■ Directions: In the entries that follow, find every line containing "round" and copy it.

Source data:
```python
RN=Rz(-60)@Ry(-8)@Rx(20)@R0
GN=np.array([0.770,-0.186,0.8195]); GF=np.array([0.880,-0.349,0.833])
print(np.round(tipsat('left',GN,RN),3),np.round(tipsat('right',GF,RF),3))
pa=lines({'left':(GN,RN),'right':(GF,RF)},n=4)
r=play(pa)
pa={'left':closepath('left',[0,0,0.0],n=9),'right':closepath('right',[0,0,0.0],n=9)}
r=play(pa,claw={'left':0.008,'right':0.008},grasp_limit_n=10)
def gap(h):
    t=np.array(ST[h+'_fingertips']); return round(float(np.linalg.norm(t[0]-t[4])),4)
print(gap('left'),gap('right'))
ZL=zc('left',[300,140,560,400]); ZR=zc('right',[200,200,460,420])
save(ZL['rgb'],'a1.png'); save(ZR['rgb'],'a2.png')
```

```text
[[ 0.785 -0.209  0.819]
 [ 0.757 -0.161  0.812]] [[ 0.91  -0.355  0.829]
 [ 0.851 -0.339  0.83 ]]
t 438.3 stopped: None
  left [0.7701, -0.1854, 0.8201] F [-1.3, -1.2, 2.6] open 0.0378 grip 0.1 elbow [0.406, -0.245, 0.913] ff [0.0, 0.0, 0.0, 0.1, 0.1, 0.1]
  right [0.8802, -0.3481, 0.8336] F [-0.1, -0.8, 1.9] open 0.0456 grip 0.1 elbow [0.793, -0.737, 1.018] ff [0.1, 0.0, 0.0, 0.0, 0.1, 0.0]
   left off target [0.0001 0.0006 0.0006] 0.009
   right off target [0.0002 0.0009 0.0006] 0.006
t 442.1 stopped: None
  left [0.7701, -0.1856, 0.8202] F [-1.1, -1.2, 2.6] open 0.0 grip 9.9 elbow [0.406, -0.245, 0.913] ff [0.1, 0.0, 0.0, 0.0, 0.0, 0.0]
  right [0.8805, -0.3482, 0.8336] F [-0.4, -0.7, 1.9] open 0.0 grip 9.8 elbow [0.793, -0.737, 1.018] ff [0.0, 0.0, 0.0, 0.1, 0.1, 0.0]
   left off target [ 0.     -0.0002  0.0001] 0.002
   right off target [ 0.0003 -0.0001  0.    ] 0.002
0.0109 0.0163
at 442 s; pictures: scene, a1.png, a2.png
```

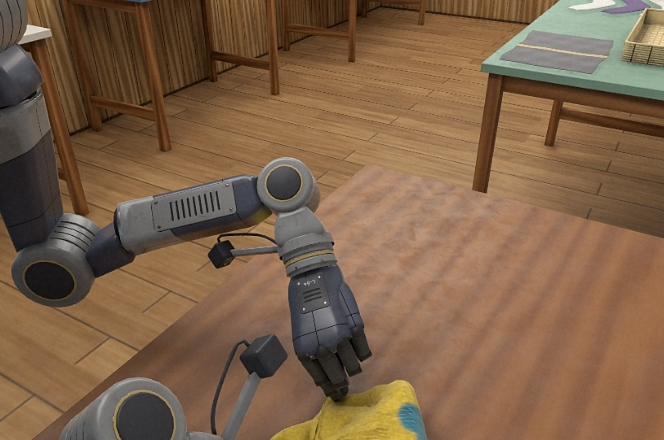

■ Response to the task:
print(np.round(tipsat('left',GN,RN),3),np.round(tipsat('right',GF,RF),3))
    t=np.array(ST[h+'_fingertips']); return round(float(np.linalg.norm(t[0]-t[4])),4)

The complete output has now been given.